雨にぬれても完封への熱意は冷めなかった。浦和学院(南埼玉)・渡辺は9回2死、二松学舎大付(東東京)の代打堀川を、自信の144キロで二ゴロとし109球で完封。打者のバットを拾い、手渡す心配りも見せた。「気持ちよかったです。誰もが夢見る甲子園で完封できて、うれしい」。6-0で32年ぶりの8強入りを決め、顔をほころばせた。

 マウンドは譲りたくなかった。7回終了後、森士(おさむ)監督(54)から継投を打診されたが「いかせてください」と直訴した。指揮官は「(6番の)左打者に回ったら9回2死でも代える」と通告。8回以降はギアを上げて3者凡退とし、完封。それでも「わがままを聞いていただきました。今日は90点。抜けるスライダーがあったので、修正したい」と反省した。

 天性の投手だ。今夏県大会前、「直球だけでは勝てない。小さく動く変化球がほしい」と決意。ブルペンに入り、投げた初球。
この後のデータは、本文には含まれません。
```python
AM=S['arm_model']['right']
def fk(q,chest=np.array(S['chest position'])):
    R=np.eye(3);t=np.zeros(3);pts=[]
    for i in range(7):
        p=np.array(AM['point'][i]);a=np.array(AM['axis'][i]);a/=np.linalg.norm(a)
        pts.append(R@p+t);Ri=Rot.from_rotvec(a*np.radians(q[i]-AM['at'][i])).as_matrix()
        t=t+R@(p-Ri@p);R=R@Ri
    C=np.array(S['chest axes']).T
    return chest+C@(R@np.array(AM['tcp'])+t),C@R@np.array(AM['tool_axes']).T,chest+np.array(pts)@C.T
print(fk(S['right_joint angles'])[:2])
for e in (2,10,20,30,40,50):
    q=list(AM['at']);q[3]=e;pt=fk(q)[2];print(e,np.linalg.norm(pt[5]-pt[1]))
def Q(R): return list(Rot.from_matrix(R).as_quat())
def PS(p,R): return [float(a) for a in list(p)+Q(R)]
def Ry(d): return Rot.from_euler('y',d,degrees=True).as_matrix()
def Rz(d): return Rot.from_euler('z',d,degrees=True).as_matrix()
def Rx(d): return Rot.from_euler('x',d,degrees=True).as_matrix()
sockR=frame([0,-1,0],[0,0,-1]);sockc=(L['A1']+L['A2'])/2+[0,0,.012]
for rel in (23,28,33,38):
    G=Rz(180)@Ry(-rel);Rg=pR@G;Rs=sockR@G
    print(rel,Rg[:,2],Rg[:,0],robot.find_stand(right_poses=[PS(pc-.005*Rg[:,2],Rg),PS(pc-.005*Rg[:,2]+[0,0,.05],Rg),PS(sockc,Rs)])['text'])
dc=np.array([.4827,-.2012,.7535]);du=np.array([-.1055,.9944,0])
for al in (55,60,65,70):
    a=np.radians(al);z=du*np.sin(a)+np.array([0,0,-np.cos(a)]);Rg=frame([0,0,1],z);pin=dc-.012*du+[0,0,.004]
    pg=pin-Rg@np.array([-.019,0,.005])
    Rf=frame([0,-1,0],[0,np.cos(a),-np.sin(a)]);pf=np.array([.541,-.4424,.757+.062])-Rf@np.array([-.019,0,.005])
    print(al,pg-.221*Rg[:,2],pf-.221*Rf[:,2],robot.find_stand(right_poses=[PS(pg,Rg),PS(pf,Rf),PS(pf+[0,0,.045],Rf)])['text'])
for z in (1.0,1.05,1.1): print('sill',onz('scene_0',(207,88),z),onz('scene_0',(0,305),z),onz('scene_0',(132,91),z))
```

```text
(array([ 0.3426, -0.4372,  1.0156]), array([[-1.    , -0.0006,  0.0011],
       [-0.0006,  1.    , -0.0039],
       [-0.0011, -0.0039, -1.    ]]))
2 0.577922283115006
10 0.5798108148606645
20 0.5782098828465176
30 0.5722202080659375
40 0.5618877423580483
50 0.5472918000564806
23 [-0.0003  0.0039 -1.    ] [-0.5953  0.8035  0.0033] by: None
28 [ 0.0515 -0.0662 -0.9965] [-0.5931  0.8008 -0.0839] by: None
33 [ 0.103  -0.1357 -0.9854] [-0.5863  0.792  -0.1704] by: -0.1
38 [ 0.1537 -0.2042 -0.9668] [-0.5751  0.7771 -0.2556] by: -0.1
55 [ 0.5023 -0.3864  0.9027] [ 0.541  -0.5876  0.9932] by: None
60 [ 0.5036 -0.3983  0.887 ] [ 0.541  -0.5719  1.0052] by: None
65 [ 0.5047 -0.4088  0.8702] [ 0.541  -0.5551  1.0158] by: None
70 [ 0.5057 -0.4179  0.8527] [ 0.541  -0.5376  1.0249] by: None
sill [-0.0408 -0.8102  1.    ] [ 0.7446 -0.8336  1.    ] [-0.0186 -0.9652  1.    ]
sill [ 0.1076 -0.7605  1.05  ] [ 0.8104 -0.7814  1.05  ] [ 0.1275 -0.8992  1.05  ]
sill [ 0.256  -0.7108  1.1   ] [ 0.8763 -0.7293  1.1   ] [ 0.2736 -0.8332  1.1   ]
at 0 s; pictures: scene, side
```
微妙な変化をする見事なツーシームが決まった。わずか1日で習得。投球の幅が広がった。中学時代からケガに悩まされ、2年秋に右肩を負傷。憧れのエンゼルス大谷の投球フォームを研究した。体重移動など、下半身の使い方を重点的に動画でチェック。軸足にしっかり体重をかけ、長身で柔らかく腕を振り下ろす姿から、投球後の動作までそっくりに仕上がり「しっくりきた」。OBの木塚敦志(元DeNA)、三浦貴(元巨人)、大竹寛(巨人)らを指導してきた27年目の監督から「右ではナンバーワン。ポテンシャルは渡辺が一番上」と期待される逸材だ。

 甲子園初戦は4人の継投で勝ち、3回戦では完封と8強で唯一無失点を誇る。最強投手陣の軸になる背番号11は「浦和学院の歴史を、塗り替えられるように頑張りたい」と頂点を見据えた。【保坂恭子】

 ◆渡辺勇太朗(わたなべ・ゆうたろう)2000年(平12)9月21日生まれ、埼玉県羽生市出身。小学1年、手小林ブラックスで野球を始め、羽生東中軟式野球部から浦和学院入り。持ち球は直球、カーブ、2種類のスライダー、スプリット、ツーシーム。最速149キロ。遠投100メートル。趣味は音楽を聴くこと。家族は父、母、2人の兄。兄の名前は将太朗、亮太朗。190センチ、90キロ。右投げ右打ち。